One way to generate an early estimate of the beta angle and the amount of sunlight is to use the orbital elements for the International Space Station (ISS) from which the satellites were deployed. All of the CubeSats should have similar orbits that are very close to the ISS. There are some errors in using this method but it can be useful for a short while if care is taken in interpreting the results. This method has the advantage that calculations can be done before deployment.

The above plot shows the percent sunlight that the ISS receives per orbit. The orbital elements from January to early July were used to project these values for the rest of the year. The calculations for the Brown Space Engineering EQUiSat satellite launched in July 2018. The values are based on the orbital elements from September – after the 40 day instability of the early published elements. The two curves are very similar with a slight offset in the timing and amplitude of the peaks. That offset is mostly negligible with an important exception.
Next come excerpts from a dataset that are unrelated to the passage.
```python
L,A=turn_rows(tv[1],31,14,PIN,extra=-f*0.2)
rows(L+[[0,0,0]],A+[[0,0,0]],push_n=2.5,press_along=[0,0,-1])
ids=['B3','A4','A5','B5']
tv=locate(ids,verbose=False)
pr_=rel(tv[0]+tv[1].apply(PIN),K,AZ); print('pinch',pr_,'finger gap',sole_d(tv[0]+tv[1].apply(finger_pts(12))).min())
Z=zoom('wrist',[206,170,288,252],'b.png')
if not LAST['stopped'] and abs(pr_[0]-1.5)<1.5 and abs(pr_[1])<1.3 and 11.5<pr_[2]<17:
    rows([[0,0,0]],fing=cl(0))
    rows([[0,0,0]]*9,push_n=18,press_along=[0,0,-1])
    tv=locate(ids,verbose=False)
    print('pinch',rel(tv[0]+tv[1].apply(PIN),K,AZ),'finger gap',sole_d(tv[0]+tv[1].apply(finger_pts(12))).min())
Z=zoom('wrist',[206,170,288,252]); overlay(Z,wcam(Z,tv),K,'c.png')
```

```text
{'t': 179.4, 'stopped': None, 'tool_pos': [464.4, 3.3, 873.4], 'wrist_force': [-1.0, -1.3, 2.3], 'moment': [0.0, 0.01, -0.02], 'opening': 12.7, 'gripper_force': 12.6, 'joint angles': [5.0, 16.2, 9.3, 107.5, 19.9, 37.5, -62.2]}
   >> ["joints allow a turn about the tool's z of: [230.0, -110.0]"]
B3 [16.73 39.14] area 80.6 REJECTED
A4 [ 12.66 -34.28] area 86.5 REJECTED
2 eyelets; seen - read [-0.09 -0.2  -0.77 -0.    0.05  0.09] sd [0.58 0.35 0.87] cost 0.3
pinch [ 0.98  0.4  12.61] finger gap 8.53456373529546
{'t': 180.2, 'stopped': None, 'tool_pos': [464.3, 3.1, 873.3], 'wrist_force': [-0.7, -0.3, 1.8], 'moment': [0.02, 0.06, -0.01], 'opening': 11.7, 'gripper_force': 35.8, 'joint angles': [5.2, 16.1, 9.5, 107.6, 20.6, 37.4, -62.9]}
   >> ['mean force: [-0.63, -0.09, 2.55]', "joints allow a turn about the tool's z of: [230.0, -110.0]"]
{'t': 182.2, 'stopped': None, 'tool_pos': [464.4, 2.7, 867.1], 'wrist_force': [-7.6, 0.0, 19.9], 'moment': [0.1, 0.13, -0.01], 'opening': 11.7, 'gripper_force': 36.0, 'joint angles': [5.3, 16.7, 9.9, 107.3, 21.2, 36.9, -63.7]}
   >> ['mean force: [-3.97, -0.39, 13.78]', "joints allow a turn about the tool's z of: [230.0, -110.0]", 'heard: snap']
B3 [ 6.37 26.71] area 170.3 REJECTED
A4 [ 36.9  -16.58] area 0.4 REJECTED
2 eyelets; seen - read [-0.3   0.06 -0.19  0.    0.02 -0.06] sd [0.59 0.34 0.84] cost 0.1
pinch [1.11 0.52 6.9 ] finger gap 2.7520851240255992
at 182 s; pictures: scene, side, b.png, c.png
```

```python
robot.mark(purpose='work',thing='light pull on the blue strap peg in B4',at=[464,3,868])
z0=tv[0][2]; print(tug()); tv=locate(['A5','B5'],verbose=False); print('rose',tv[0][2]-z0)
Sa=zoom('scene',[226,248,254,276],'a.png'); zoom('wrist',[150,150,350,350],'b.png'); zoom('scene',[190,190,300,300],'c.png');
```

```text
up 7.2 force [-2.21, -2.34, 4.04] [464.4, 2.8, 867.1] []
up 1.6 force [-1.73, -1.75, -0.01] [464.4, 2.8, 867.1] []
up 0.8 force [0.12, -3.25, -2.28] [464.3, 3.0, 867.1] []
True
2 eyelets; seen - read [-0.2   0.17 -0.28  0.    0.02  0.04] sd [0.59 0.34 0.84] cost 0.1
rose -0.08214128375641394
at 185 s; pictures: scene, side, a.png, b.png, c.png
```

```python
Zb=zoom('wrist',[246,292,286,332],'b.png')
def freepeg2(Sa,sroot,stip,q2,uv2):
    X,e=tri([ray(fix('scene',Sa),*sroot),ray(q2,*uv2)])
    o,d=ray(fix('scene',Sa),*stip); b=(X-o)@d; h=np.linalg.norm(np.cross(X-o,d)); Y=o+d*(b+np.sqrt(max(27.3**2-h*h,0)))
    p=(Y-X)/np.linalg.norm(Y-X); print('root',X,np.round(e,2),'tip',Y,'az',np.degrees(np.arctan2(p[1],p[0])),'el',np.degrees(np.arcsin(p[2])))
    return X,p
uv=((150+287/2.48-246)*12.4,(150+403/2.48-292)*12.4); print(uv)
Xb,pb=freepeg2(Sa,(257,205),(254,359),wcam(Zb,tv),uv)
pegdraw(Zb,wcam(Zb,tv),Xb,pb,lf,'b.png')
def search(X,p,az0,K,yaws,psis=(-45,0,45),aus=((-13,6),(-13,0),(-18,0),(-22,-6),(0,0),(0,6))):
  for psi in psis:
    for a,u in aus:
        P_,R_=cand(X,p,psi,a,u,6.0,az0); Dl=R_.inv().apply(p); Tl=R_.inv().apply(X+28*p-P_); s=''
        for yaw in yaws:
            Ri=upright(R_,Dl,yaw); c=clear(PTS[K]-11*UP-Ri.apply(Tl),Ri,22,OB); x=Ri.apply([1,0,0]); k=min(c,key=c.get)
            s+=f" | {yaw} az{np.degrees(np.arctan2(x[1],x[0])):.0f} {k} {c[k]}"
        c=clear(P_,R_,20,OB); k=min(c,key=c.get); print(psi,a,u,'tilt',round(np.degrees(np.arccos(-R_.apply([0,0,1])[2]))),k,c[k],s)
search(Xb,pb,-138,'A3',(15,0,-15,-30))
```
The above plot shows the difference between a good calculation for EQUiSat and the ISS estimate. The error is mostly less than 2.2% of an orbit which corresponds to a 1/2 hour error in exposure to sunlight per day. Near the time of a beta angle maximum the errors grow to 10% which is 2 1/2 hours per day. The errors are symmetrically plus and minus so the total amount of sunlight per month is similar for both. It is just the timing of the maximum that is shifted a few days. The exact amount of sunlight on a particular day could be off within a range of 5 hours per day. But these results are good enough to plan expectations for solar power and temperature during a particular week. This could be used for the first month or so until better methods become possible.